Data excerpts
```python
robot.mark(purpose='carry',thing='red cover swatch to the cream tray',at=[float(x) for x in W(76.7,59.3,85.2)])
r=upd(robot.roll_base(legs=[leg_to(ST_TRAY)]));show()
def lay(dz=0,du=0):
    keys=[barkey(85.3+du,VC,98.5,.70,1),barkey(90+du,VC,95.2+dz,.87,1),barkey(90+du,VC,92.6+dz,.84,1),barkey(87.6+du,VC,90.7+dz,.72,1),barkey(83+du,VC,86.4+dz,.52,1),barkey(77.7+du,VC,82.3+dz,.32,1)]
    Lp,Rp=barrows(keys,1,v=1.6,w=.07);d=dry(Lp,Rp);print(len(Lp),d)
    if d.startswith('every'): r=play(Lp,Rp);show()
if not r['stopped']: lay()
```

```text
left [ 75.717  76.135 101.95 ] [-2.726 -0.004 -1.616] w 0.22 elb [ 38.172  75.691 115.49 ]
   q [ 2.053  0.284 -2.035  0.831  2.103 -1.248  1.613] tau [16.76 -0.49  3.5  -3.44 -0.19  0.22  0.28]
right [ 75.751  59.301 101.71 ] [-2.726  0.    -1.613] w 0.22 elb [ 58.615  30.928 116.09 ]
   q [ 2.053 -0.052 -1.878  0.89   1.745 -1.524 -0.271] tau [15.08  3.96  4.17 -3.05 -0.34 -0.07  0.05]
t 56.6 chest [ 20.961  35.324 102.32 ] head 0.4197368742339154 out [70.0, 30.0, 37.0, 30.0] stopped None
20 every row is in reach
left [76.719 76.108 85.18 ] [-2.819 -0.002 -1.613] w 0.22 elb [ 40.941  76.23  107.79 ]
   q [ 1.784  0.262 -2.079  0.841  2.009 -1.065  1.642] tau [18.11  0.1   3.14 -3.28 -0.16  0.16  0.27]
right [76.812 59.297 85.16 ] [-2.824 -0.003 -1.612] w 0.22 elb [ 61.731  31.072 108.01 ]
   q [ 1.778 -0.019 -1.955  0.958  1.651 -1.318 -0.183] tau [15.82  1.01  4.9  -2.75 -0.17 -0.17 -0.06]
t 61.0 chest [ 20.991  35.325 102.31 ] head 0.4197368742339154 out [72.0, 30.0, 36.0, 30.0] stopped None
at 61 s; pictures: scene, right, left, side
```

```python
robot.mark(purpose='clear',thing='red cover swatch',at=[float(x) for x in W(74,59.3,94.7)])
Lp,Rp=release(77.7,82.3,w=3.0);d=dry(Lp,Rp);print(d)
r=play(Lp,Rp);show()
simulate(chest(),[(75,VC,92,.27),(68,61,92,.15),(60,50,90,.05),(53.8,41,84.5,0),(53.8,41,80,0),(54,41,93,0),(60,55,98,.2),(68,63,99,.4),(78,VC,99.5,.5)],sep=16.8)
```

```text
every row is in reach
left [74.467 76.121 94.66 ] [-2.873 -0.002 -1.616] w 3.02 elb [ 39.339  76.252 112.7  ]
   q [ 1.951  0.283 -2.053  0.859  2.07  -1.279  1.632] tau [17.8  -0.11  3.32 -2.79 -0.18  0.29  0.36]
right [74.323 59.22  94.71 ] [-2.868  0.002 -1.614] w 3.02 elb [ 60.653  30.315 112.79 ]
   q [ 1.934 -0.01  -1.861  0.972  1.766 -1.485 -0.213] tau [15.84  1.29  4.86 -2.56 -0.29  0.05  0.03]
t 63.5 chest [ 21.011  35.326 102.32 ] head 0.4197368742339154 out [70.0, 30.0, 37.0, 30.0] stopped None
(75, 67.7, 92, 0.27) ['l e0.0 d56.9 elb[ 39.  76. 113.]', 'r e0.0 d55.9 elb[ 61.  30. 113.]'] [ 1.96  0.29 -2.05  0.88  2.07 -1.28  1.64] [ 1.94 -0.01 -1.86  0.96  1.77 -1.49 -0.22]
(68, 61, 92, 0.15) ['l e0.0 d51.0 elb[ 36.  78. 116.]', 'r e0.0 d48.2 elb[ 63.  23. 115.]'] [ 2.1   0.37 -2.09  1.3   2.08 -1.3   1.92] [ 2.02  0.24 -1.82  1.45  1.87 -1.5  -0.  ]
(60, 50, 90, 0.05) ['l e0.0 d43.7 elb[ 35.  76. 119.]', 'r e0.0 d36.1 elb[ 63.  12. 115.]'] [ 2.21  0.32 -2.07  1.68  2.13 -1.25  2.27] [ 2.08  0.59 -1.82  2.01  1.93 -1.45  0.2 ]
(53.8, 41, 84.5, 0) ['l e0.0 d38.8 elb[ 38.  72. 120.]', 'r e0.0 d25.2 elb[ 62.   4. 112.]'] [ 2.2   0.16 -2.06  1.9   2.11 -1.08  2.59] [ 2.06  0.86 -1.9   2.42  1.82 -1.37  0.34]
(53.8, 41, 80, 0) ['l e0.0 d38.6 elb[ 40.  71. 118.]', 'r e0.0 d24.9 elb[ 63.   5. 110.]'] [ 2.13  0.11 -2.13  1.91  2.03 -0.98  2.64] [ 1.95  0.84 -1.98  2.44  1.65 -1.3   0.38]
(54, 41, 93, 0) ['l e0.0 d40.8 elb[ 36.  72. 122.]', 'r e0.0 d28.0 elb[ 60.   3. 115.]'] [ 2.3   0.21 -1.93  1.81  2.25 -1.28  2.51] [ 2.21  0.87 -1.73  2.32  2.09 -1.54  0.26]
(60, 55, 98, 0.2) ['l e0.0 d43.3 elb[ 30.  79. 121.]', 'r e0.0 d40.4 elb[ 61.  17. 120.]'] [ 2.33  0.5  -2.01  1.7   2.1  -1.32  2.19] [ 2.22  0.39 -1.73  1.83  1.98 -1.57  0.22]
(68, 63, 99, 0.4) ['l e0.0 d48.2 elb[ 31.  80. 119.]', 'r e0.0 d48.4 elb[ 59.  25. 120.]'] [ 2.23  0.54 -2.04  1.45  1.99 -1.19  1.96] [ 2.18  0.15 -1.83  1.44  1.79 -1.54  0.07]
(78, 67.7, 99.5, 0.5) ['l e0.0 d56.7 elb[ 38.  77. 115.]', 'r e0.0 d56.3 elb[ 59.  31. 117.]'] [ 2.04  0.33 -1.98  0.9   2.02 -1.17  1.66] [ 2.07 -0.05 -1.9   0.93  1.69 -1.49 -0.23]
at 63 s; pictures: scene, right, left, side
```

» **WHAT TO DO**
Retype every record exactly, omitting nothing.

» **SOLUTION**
```python
robot.mark(purpose='carry',thing='red cover swatch to the cream tray',at=[float(x) for x in W(76.7,59.3,85.2)])
r=upd(robot.roll_base(legs=[leg_to(ST_TRAY)]));show()
def lay(dz=0,du=0):
    keys=[barkey(85.3+du,VC,98.5,.70,1),barkey(90+du,VC,95.2+dz,.87,1),barkey(90+du,VC,92.6+dz,.84,1),barkey(87.6+du,VC,90.7+dz,.72,1),barkey(83+du,VC,86.4+dz,.52,1),barkey(77.7+du,VC,82.3+dz,.32,1)]
    Lp,Rp=barrows(keys,1,v=1.6,w=.07);d=dry(Lp,Rp);print(len(Lp),d)
    if d.startswith('every'): r=play(Lp,Rp);show()
if not r['stopped']: lay()
```

```text
left [ 75.717  76.135 101.95 ] [-2.726 -0.004 -1.616] w 0.22 elb [ 38.172  75.691 115.49 ]
   q [ 2.053  0.284 -2.035  0.831  2.103 -1.248  1.613] tau [16.76 -0.49  3.5  -3.44 -0.19  0.22  0.28]
right [ 75.751  59.301 101.71 ] [-2.726  0.    -1.613] w 0.22 elb [ 58.615  30.928 116.09 ]
   q [ 2.053 -0.052 -1.878  0.89   1.745 -1.524 -0.271] tau [15.08  3.96  4.17 -3.05 -0.34 -0.07  0.05]
t 56.6 chest [ 20.961  35.324 102.32 ] head 0.4197368742339154 out [70.0, 30.0, 37.0, 30.0] stopped None
20 every row is in reach
left [76.719 76.108 85.18 ] [-2.819 -0.002 -1.613] w 0.22 elb [ 40.941  76.23  107.79 ]
   q [ 1.784  0.262 -2.079  0.841  2.009 -1.065  1.642] tau [18.11  0.1   3.14 -3.28 -0.16  0.16  0.27]
right [76.812 59.297 85.16 ] [-2.824 -0.003 -1.612] w 0.22 elb [ 61.731  31.072 108.01 ]
   q [ 1.778 -0.019 -1.955  0.958  1.651 -1.318 -0.183] tau [15.82  1.01  4.9  -2.75 -0.17 -0.17 -0.06]
t 61.0 chest [ 20.991  35.325 102.31 ] head 0.4197368742339154 out [72.0, 30.0, 36.0, 30.0] stopped None
at 61 s; pictures: scene, right, left, side
```

```python
robot.mark(purpose='clear',thing='red cover swatch',at=[float(x) for x in W(74,59.3,94.7)])
Lp,Rp=release(77.7,82.3,w=3.0);d=dry(Lp,Rp);print(d)
r=play(Lp,Rp);show()
simulate(chest(),[(75,VC,92,.27),(68,61,92,.15),(60,50,90,.05),(53.8,41,84.5,0),(53.8,41,80,0),(54,41,93,0),(60,55,98,.2),(68,63,99,.4),(78,VC,99.5,.5)],sep=16.8)
```

```text
every row is in reach
left [74.467 76.121 94.66 ] [-2.873 -0.002 -1.616] w 3.02 elb [ 39.339  76.252 112.7  ]
   q [ 1.951  0.283 -2.053  0.859  2.07  -1.279  1.632] tau [17.8  -0.11  3.32 -2.79 -0.18  0.29  0.36]
right [74.323 59.22  94.71 ] [-2.868  0.002 -1.614] w 3.02 elb [ 60.653  30.315 112.79 ]
   q [ 1.934 -0.01  -1.861  0.972  1.766 -1.485 -0.213] tau [15.84  1.29  4.86 -2.56 -0.29  0.05  0.03]
t 63.5 chest [ 21.011  35.326 102.32 ] head 0.4197368742339154 out [70.0, 30.0, 37.0, 30.0] stopped None
(75, 67.7, 92, 0.27) ['l e0.0 d56.9 elb[ 39.  76. 113.]', 'r e0.0 d55.9 elb[ 61.  30. 113.]'] [ 1.96  0.29 -2.05  0.88  2.07 -1.28  1.64] [ 1.94 -0.01 -1.86  0.96  1.77 -1.49 -0.22]
(68, 61, 92, 0.15) ['l e0.0 d51.0 elb[ 36.  78. 116.]', 'r e0.0 d48.2 elb[ 63.  23. 115.]'] [ 2.1   0.37 -2.09  1.3   2.08 -1.3   1.92] [ 2.02  0.24 -1.82  1.45  1.87 -1.5  -0.  ]
(60, 50, 90, 0.05) ['l e0.0 d43.7 elb[ 35.  76. 119.]', 'r e0.0 d36.1 elb[ 63.  12. 115.]'] [ 2.21  0.32 -2.07  1.68  2.13 -1.25  2.27] [ 2.08  0.59 -1.82  2.01  1.93 -1.45  0.2 ]
(53.8, 41, 84.5, 0) ['l e0.0 d38.8 elb[ 38.  72. 120.]', 'r e0.0 d25.2 elb[ 62.   4. 112.]'] [ 2.2   0.16 -2.06  1.9   2.11 -1.08  2.59] [ 2.06  0.86 -1.9   2.42  1.82 -1.37  0.34]
(53.8, 41, 80, 0) ['l e0.0 d38.6 elb[ 40.  71. 118.]', 'r e0.0 d24.9 elb[ 63.   5. 110.]'] [ 2.13  0.11 -2.13  1.91  2.03 -0.98  2.64] [ 1.95  0.84 -1.98  2.44  1.65 -1.3   0.38]
(54, 41, 93, 0) ['l e0.0 d40.8 elb[ 36.  72. 122.]', 'r e0.0 d28.0 elb[ 60.   3. 115.]'] [ 2.3   0.21 -1.93  1.81  2.25 -1.28  2.51] [ 2.21  0.87 -1.73  2.32  2.09 -1.54  0.26]
(60, 55, 98, 0.2) ['l e0.0 d43.3 elb[ 30.  79. 121.]', 'r e0.0 d40.4 elb[ 61.  17. 120.]'] [ 2.33  0.5  -2.01  1.7   2.1  -1.32  2.19] [ 2.22  0.39 -1.73  1.83  1.98 -1.57  0.22]
(68, 63, 99, 0.4) ['l e0.0 d48.2 elb[ 31.  80. 119.]', 'r e0.0 d48.4 elb[ 59.  25. 120.]'] [ 2.23  0.54 -2.04  1.45  1.99 -1.19  1.96] [ 2.18  0.15 -1.83  1.44  1.79 -1.54  0.07]
(78, 67.7, 99.5, 0.5) ['l e0.0 d56.7 elb[ 38.  77. 115.]', 'r e0.0 d56.3 elb[ 59.  31. 117.]'] [ 2.04  0.33 -1.98  0.9   2.02 -1.17  1.66] [ 2.07 -0.05 -1.9   0.93  1.69 -1.49 -0.23]
at 63 s; pictures: scene, right, left, side
```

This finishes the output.